Au milieu de ce fouillis et de ce désordre, quelques beaux chapiteaux d'ordre corinthien rappellent les bonnes époques de l'art; mais tout le reste accuse la décadence, et le ciseau des ouvriers byzantins. Cependant, tels qu'ils sont, et par la raison qu'ils sont très-nombreux, ces débris prouvent que Zabi eut encore des jours de prospérité dans les derniers temps de la domination romaine.

Je n'ai pas rencontré à Msila, bien que j'aie visité ses dix-sept mosquées et la moitié de ses maisons, d'inscription latine autre que la suivante, qui nous donne le nom de Zabi.

AEDIFICATAESTAFVNDAMENTISHVICCI
V....OVAIVSTINIANAZABISVBTEM

P....DOMNINOSTRIP... SIMIETINVICTISS

Ici a été bâtie, depuis ses fondations, la nouvelle ville « de Zabi la Justinienne, sous le règne de notre empereur très-pieux et très-invaincu (1). »
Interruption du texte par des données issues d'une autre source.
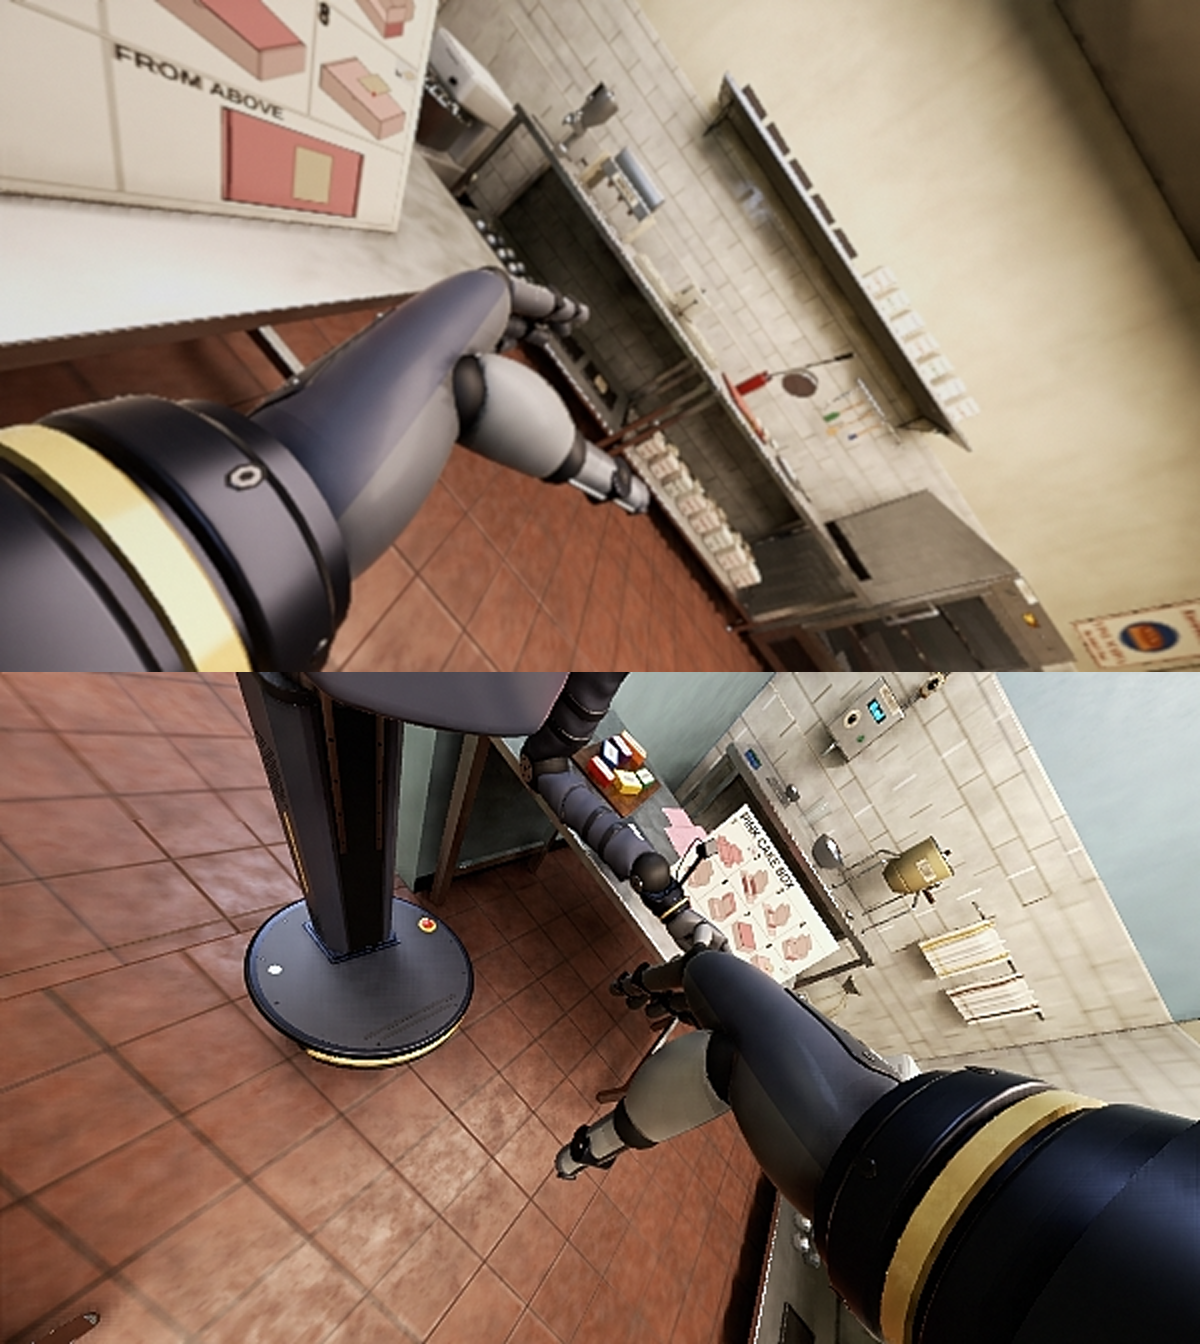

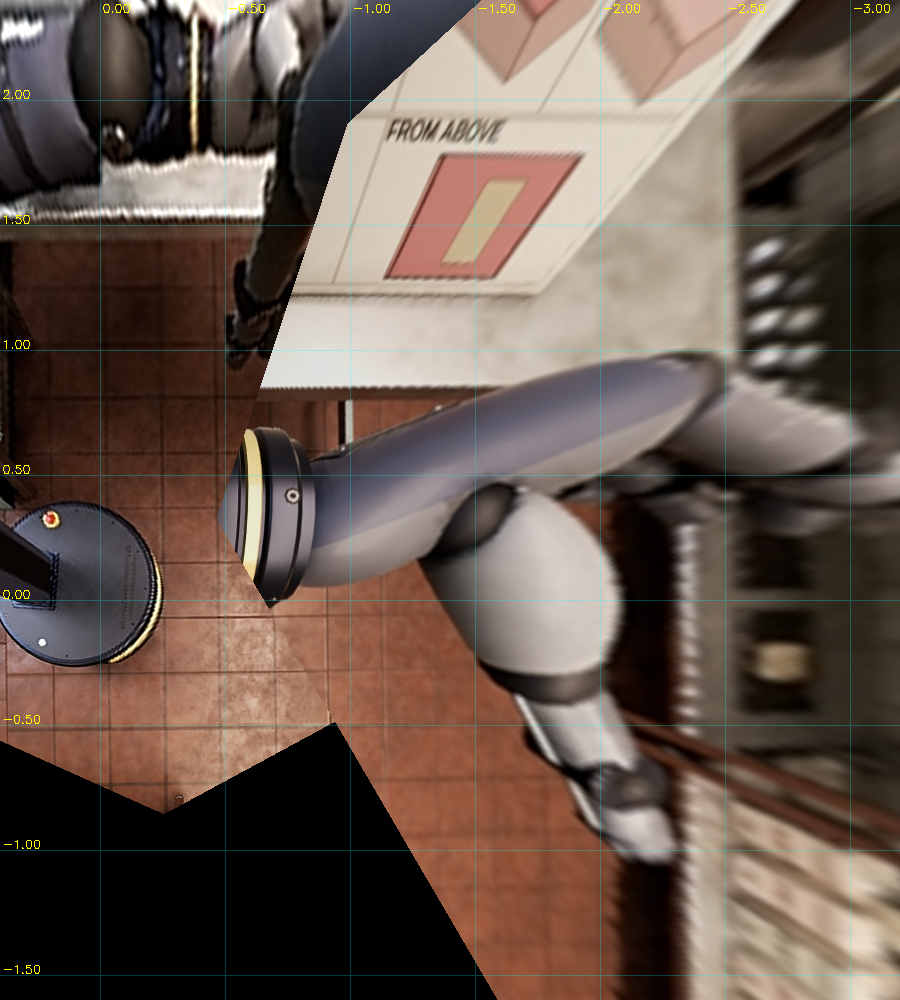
Le géographe arabe El-Bekri, qui écrivait au XIe siècle, dit ceci :

El-Msila, ville située dans une plaine, est entourée de deux murailles, entre lesquelles se trouve un canal d'eau vive qui fait le tour de la place. Par le moyen de vannes, on peut tirer de ce canal assez d'eau pour l'arrosement des terres. Dans la ville, on voit plusieurs bazars et bains et, à l'extérieur, un grand nombre de jardins.

(1) Renseignements fournis par notre ami M. Poulle.